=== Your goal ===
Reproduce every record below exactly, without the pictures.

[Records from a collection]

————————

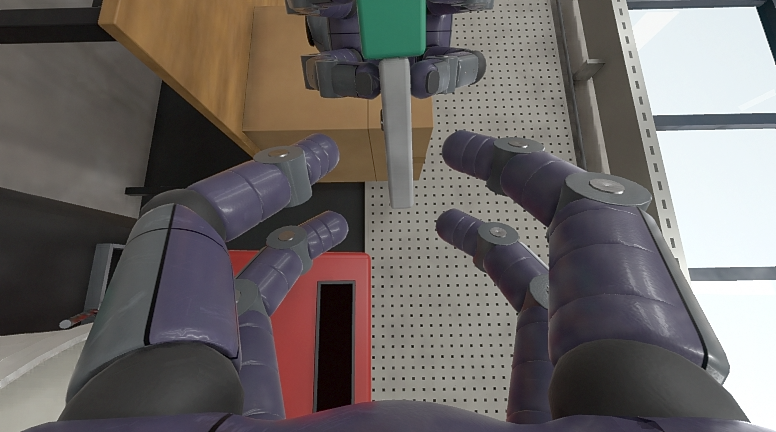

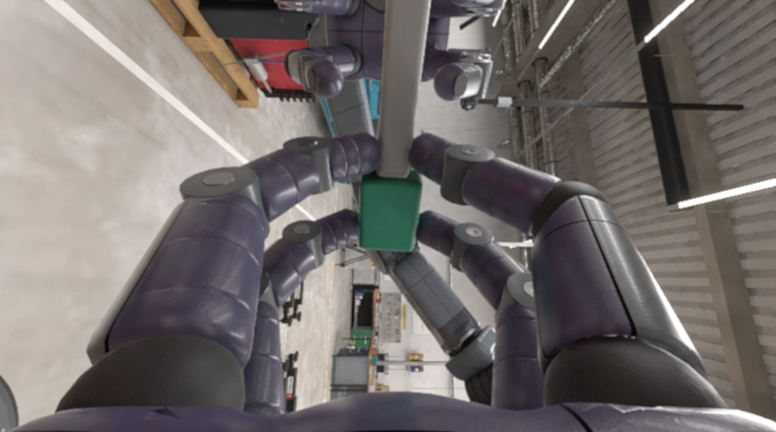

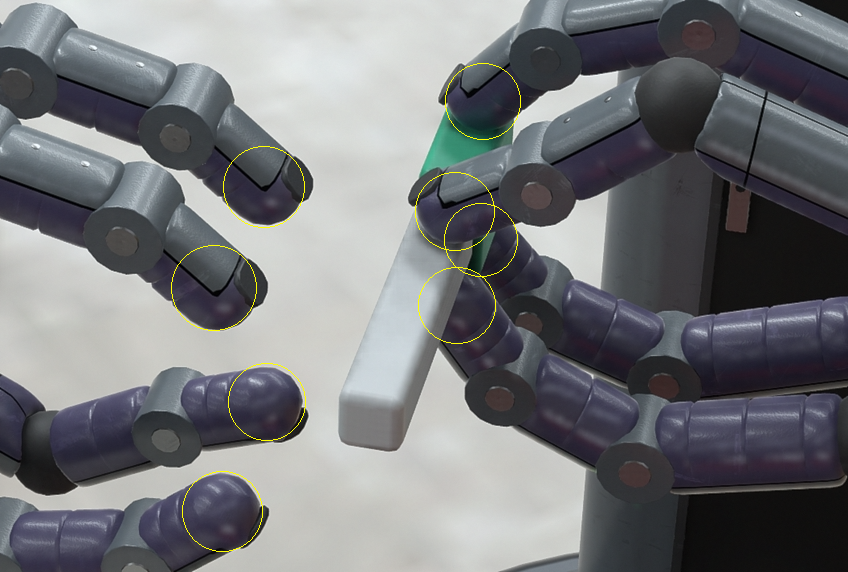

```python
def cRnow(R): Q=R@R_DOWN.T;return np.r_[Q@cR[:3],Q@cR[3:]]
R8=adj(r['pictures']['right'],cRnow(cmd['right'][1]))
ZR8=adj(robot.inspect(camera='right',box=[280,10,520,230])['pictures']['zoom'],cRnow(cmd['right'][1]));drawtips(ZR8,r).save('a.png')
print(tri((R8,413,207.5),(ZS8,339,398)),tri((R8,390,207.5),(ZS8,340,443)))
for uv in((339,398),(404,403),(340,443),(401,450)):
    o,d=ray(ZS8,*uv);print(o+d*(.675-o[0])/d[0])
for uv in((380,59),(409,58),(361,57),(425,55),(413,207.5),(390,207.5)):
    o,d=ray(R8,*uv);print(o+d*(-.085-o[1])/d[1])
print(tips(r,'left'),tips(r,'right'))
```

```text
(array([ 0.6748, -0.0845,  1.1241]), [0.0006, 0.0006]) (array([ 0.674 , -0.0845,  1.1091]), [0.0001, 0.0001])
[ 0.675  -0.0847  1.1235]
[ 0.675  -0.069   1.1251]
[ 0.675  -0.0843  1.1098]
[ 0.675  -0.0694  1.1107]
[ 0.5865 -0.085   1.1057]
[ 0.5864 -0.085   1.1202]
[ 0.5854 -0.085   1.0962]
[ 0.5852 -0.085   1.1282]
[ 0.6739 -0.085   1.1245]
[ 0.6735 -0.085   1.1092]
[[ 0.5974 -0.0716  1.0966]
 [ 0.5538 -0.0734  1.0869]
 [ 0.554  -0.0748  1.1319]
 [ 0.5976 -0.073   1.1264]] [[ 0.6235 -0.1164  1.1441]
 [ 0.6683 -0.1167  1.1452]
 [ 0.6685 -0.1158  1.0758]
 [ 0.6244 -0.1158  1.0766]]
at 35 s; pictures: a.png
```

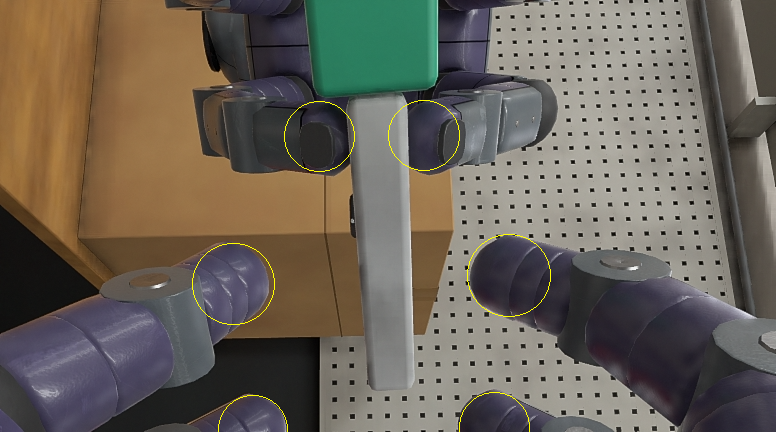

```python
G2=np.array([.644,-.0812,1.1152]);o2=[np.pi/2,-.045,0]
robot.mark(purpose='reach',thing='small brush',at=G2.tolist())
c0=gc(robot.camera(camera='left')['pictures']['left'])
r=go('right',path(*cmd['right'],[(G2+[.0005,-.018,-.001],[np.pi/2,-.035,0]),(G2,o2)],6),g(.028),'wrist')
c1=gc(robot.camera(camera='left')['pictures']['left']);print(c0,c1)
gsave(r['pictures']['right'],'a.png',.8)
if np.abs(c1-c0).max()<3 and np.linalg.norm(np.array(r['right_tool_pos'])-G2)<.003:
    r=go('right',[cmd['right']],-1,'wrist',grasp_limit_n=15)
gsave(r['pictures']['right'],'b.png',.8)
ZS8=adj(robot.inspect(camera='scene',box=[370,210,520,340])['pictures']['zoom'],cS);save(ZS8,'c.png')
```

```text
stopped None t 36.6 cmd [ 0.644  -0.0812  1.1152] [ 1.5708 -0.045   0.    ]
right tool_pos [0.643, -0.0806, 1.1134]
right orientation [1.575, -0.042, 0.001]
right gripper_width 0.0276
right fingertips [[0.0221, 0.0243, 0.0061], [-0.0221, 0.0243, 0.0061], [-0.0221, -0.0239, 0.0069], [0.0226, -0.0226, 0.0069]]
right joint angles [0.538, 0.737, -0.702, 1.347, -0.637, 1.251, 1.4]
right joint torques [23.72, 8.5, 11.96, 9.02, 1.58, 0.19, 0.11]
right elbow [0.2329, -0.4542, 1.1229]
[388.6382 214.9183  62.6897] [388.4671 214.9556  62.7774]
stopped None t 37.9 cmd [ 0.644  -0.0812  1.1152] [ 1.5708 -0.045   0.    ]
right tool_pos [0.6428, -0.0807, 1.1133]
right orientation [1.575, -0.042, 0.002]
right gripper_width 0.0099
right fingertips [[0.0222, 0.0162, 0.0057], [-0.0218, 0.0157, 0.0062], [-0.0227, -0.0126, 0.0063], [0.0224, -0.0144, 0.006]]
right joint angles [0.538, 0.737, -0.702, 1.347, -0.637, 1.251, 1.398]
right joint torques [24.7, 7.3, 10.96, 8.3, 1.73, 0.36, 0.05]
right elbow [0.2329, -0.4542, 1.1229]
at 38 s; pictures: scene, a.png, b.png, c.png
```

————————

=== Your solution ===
```python
def cRnow(R): Q=R@R_DOWN.T;return np.r_[Q@cR[:3],Q@cR[3:]]
R8=adj(r['pictures']['right'],cRnow(cmd['right'][1]))
ZR8=adj(robot.inspect(camera='right',box=[280,10,520,230])['pictures']['zoom'],cRnow(cmd['right'][1]));drawtips(ZR8,r).save('a.png')
print(tri((R8,413,207.5),(ZS8,339,398)),tri((R8,390,207.5),(ZS8,340,443)))
for uv in((339,398),(404,403),(340,443),(401,450)):
    o,d=ray(ZS8,*uv);print(o+d*(.675-o[0])/d[0])
for uv in((380,59),(409,58),(361,57),(425,55),(413,207.5),(390,207.5)):
    o,d=ray(R8,*uv);print(o+d*(-.085-o[1])/d[1])
print(tips(r,'left'),tips(r,'right'))
```

```text
(array([ 0.6748, -0.0845,  1.1241]), [0.0006, 0.0006]) (array([ 0.674 , -0.0845,  1.1091]), [0.0001, 0.0001])
[ 0.675  -0.0847  1.1235]
[ 0.675  -0.069   1.1251]
[ 0.675  -0.0843  1.1098]
[ 0.675  -0.0694  1.1107]
[ 0.5865 -0.085   1.1057]
[ 0.5864 -0.085   1.1202]
[ 0.5854 -0.085   1.0962]
[ 0.5852 -0.085   1.1282]
[ 0.6739 -0.085   1.1245]
[ 0.6735 -0.085   1.1092]
[[ 0.5974 -0.0716  1.0966]
 [ 0.5538 -0.0734  1.0869]
 [ 0.554  -0.0748  1.1319]
 [ 0.5976 -0.073   1.1264]] [[ 0.6235 -0.1164  1.1441]
 [ 0.6683 -0.1167  1.1452]
 [ 0.6685 -0.1158  1.0758]
 [ 0.6244 -0.1158  1.0766]]
at 35 s; pictures: a.png
```


```python
G2=np.array([.644,-.0812,1.1152]);o2=[np.pi/2,-.045,0]
robot.mark(purpose='reach',thing='small brush',at=G2.tolist())
c0=gc(robot.camera(camera='left')['pictures']['left'])
r=go('right',path(*cmd['right'],[(G2+[.0005,-.018,-.001],[np.pi/2,-.035,0]),(G2,o2)],6),g(.028),'wrist')
c1=gc(robot.camera(camera='left')['pictures']['left']);print(c0,c1)
gsave(r['pictures']['right'],'a.png',.8)
if np.abs(c1-c0).max()<3 and np.linalg.norm(np.array(r['right_tool_pos'])-G2)<.003:
    r=go('right',[cmd['right']],-1,'wrist',grasp_limit_n=15)
gsave(r['pictures']['right'],'b.png',.8)
ZS8=adj(robot.inspect(camera='scene',box=[370,210,520,340])['pictures']['zoom'],cS);save(ZS8,'c.png')
```

```text
stopped None t 36.6 cmd [ 0.644  -0.0812  1.1152] [ 1.5708 -0.045   0.    ]
right tool_pos [0.643, -0.0806, 1.1134]
right orientation [1.575, -0.042, 0.001]
right gripper_width 0.0276
right fingertips [[0.0221, 0.0243, 0.0061], [-0.0221, 0.0243, 0.0061], [-0.0221, -0.0239, 0.0069], [0.0226, -0.0226, 0.0069]]
right joint angles [0.538, 0.737, -0.702, 1.347, -0.637, 1.251, 1.4]
right joint torques [23.72, 8.5, 11.96, 9.02, 1.58, 0.19, 0.11]
right elbow [0.2329, -0.4542, 1.1229]
[388.6382 214.9183  62.6897] [388.4671 214.9556  62.7774]
stopped None t 37.9 cmd [ 0.644  -0.0812  1.1152] [ 1.5708 -0.045   0.    ]
right tool_pos [0.6428, -0.0807, 1.1133]
right orientation [1.575, -0.042, 0.002]
right gripper_width 0.0099
right fingertips [[0.0222, 0.0162, 0.0057], [-0.0218, 0.0157, 0.0062], [-0.0227, -0.0126, 0.0063], [0.0224, -0.0144, 0.006]]
right joint angles [0.538, 0.737, -0.702, 1.347, -0.637, 1.251, 1.398]
right joint torques [24.7, 7.3, 10.96, 8.3, 1.73, 0.36, 0.05]
right elbow [0.2329, -0.4542, 1.1229]
at 38 s; pictures: scene, a.png, b.png, c.png
```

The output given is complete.